When considering bioimplants, one of the primary concerns is the foreign body response (FBR)—an immune-mediated reaction to foreign or synthetic materials. This response begins with protein adsorption and ultimately leads to the encapsulation of the implant by collagen and fibrotic tissue. Beyond posing risks to patients, FBR presents significant challenges for bioelectronic implants, as the resulting fibrotic barrier impedes intimate contact between the device and surrounding tissue, hinders signal transmission, and thereby limits the functional lifespan of the implant  (Fig. 1). While substantial efforts have been devoted to designing non-electronic biomaterials that suppress FBR, comparatively little attention has been given to developing FBR-resistant designs for electronic materials.
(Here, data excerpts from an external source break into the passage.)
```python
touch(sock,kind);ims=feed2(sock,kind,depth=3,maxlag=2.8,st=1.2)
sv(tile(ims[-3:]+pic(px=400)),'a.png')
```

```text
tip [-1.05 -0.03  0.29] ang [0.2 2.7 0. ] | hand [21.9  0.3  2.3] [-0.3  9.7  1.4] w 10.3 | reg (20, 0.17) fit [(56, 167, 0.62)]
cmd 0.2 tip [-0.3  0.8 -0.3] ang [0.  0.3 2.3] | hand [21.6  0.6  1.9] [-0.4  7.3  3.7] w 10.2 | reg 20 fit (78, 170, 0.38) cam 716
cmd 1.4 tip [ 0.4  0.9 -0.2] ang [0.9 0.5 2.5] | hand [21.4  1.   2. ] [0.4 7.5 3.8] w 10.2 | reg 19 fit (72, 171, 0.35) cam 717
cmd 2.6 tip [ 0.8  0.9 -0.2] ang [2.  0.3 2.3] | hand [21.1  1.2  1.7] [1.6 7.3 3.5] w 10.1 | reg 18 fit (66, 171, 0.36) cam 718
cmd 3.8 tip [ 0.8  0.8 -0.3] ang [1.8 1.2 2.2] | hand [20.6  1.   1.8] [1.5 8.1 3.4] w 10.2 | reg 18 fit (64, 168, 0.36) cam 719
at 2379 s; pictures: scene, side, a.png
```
In particular, semiconductors—which have shown significant potential in various bioelectronic devices—need to be exposed at the device surface to enable signal transduction. While semiconducting polymers engineered with tissue-like mechanical properties can help mitigate FBR, substantial gaps remain in the development of immune-compatible semiconducting polymers. To address this unmet need, our recent work published in Nature Materials introduced a suite of molecular design strategies aimed at achieving intrinsic immune compatibility in semiconducting polymers.
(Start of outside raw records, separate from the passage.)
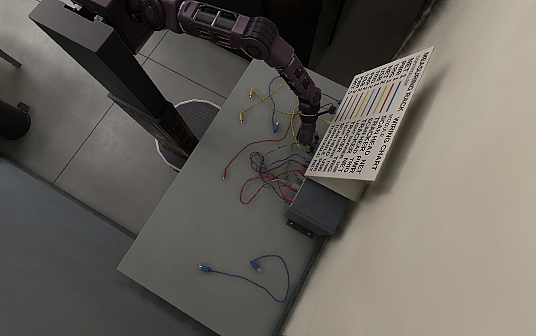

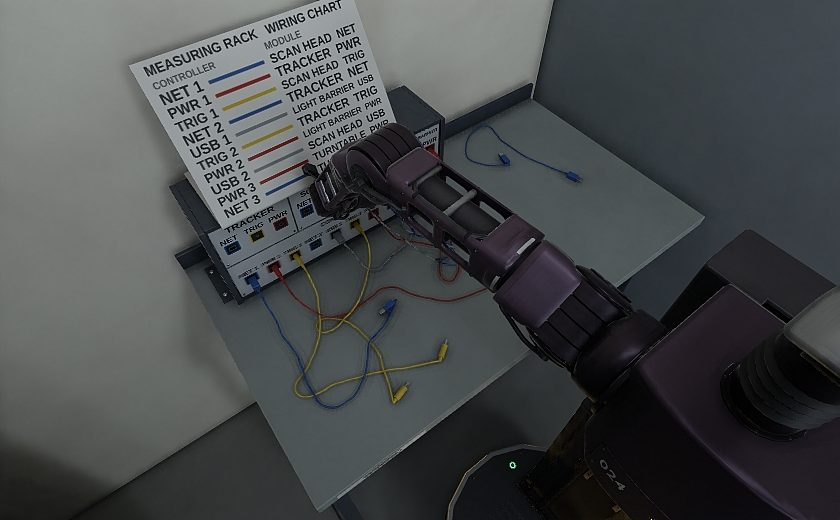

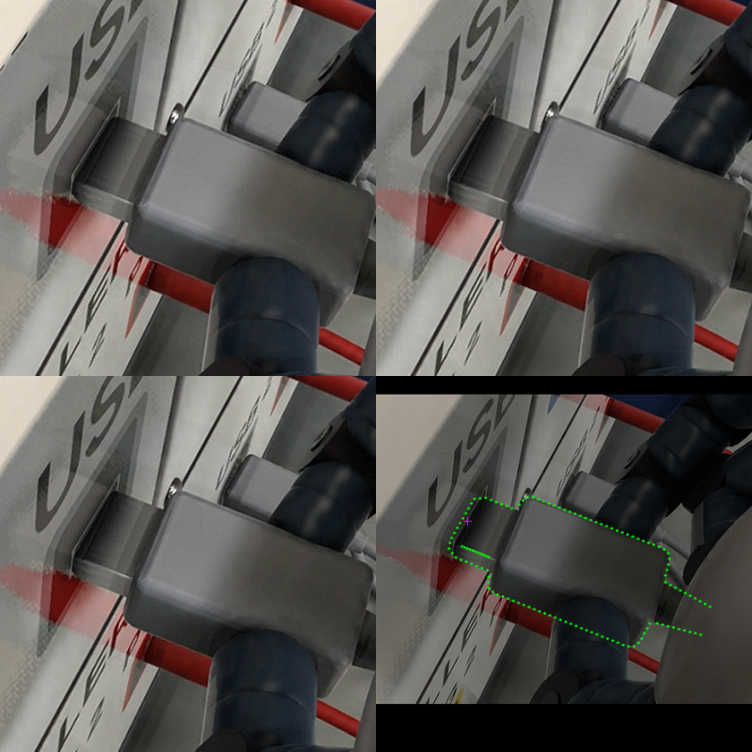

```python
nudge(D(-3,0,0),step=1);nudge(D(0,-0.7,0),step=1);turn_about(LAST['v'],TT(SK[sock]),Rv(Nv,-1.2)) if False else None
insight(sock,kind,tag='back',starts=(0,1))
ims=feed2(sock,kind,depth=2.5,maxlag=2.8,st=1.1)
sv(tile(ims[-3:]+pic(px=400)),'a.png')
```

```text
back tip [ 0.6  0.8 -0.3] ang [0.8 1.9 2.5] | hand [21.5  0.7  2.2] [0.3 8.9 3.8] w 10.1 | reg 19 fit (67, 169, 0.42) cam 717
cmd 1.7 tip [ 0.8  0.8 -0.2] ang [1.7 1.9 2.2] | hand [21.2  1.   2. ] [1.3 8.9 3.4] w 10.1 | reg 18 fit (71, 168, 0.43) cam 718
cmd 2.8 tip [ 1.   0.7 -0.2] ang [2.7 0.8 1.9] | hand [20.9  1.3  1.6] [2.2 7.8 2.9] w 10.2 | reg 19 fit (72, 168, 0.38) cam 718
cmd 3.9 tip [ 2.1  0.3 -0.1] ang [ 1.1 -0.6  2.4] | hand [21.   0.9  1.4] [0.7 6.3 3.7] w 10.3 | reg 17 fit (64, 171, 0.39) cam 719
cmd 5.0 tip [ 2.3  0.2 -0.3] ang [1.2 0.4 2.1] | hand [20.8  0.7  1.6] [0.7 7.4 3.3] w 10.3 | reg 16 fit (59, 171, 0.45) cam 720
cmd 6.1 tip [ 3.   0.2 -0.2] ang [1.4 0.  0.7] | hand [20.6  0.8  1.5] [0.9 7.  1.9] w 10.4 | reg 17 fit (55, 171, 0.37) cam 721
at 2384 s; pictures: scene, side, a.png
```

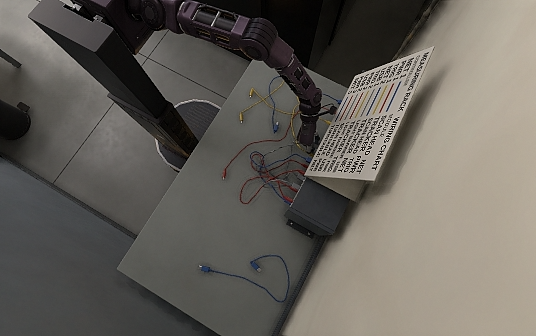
We integrated selenophene into the polymer backbone as a replacement for thiophene, a strategy shown to simultaneously promote immune compatibility and maintain high electrical performance.  In parallel, drawing inspiration from immunological studies highlighting the immunomodulatory functional groups, we incorporated such moieties (THP and TMO) into the side chains of semiconducting polymers to suppress FBR. Using the well-characterized p(g2T-T) as the starting polymer to implement these designs, we show a substantial reduction in FBR, as evidenced by a 68% decrease in collagen density around the implants (Fig. 2).

Previously, there had been no rigorous characterizations of FBR behaviors for semiconducting polymers. In order to provide a comprehensive understanding of the FBR-suppressing effects of our design, we carried out a series of systematic immunological assays. In brief, our two strategies were shown to downregulate pro-inflammatory biomarkers and upregulate anti-inflammatory ones, mitigating FBR by suppressing macrophage activation (Fig. 3). Furthermore, this study reveals the immunomodulatory potential of selenophene-based structures, highlighting a promising molecular design approach that leverages elements like selenide to construct conjugated units with intrinsic immune compatibility. The details can be found in our published paper.

We demonstrated that the immune-compatible semiconductor designs maintained excellent electrical performance in organic electrochemical transistor (OECT) devices. Notably, the incorporation of a selenophene backbone resulted in higher charge carrier mobility that reaches 1.2 cm²V^-1s^-1, and also higher transconductance, compared to the conventional thiophene-based counterpart, underscoring the potential of selenide-containing backbone engineering. We further evaluated the in vivo chronic performance of our materials by comparing the current retention of implanted OECT devices over a three-month period. Taking a step further, we fabricated soft OECT devices based on our semiconducting polymers and successfully demonstrated the chronic use for the recording of electrocardiography (ECG) and electromyogram (EMG) signals in live mice. After four weeks of implantation, the immune-compatible designs maintained significantly higher signal amplitudes, highlighting their promise for chronic bioelectronic applications (Fig. 4).

We believe the versatility of these design principles for immune-compatible conjugated polymers would open up a broad platform for expanding into other functional categories, such as biochemical sensing, fluorescence imaging, and bio-stimulations. Integrating these strategies with low-modulus designs could further alleviate mechanical mismatch at the tissue interface. Beyond these immediate applications, conjugated polymers—owing to their chemically distinct structures—offer a unique opportunity for the systematic study of FBR. Insights gained from this study could drive the development of next-generation bioelectronic devices, paving the way for intrinsically immune-compatible, multifunctional and high-performing interfaces between electronics and biological tissue.

This work titled “Immune-compatible designs of semiconducting polymers for bioelectronics with suppressed foreign-body response” was published in the Nature Materials.